Wednesday, 4 April 2012

Social Media and Astronomy - A Force for Good

What a month March 2012 was. I'd been invited over to ESTEC which is the ESA Centre in Holland, home to around 2000 of the most brilliant minds on the planet working on all aspects of space science and research. My work as a science writer with the European Space Agency meant that I had to visit for some training in software applications they use, so I combined this, with a planned visit to meet up as part of my role with the Faulkes Telescope project with ESA's Space Situational Awareness team. These guys are on the hunt for dangerous or potentially hazardous near Earth objects, and use a 1m telescope in the Canary Islands to hunt for them.

As my projects with Faulkes are primarily based around comet and asteroid detection and follow on work, measuring light curves, rotation rates and dust/gas ratios with two fantastic colleagues in Italy as part of the CARA projecdt group, it seemed like a sensible idea to suggest that ESA's SSA team and Faulkes collaborate, and that is why we met.

A very positive and good meeting occurred and we're starting to work together on some known NEO's to tr to refine the orbits.

Faulkes being co-located in Australia and Hawaii, combined with the access I also have to the 2m Liverpool Telescope in La Palma, where I am running a comet monitoring program, ahead of another ESA mission we're involved with is ideal to complement the ESA SSA 1m telescope, as we have deeper magnitude capabilities and also more scope time, which the SSA team can now request access to via our students and my programs to either access data or request follow on observations of objects.

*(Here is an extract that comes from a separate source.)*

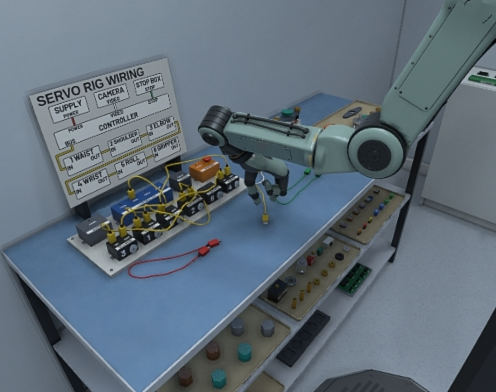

Whilst at ESTEC, literally the morning I arrived, I learnt that my beloved grandmother had passed away. Whilst it was utterly devastating news, I took great strength from her mantra throughout life of "just keep going". As she'd got me in to astronomy in the first place, I felt it only right to carry on that day, to "do her proud" so to speak. So the day of meetings went on, with everyone oblivious to the news I'd learnt. I felt it unfair to share a burden with people I was just meeting, the end of the day, could call many "friends"... such was the day, full of laughter and great conversation.

I took a week off work, and from Facebook and Twitter, just to be with family and close friends, many of whom, when I got back online had left really wonderful messages of support. To all of you, I say a huge thank you, it really meant a lot, also re-enforced for me what is great about social media...and to my nan, whom I miss terribly

When you feel at your lowest, true friends will always be there for you, in spirit if not in person, and the messages, some as long as an essay really did help.

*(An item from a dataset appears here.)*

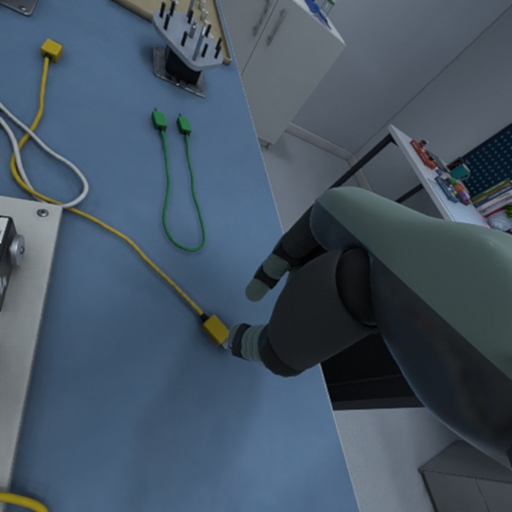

Almost straight after the funeral, I was then off to CNES, the French Space Agency in Toulouse in conjunction with ESA had set up a "Tweetup" where 60 space fans had been invited to be at the mission control centre for the docking of the ATV (Automated Transfer Vehicle) with the ISS.

It really was like being on the set of Apollo 13, sitting behind the mission control team, whilst members of CNES and ESA gave us an in depth insight in to how things worked, and a detailed overview of the mission itself. But again, what was great, to me anyway, was the sheer passion, enthusiasm and will to share and talk about space by all the "tweep" (Tweetup attendees).

Academics sometimes moan about "social not-working" sites like Twitter and Facebook, but used in the right way, as a means of communicating good things, be they life events, general day to day good stuff, coordinates for a comet (done that!), or whatever it is that fires your soul, they can be a force for real good, and real change.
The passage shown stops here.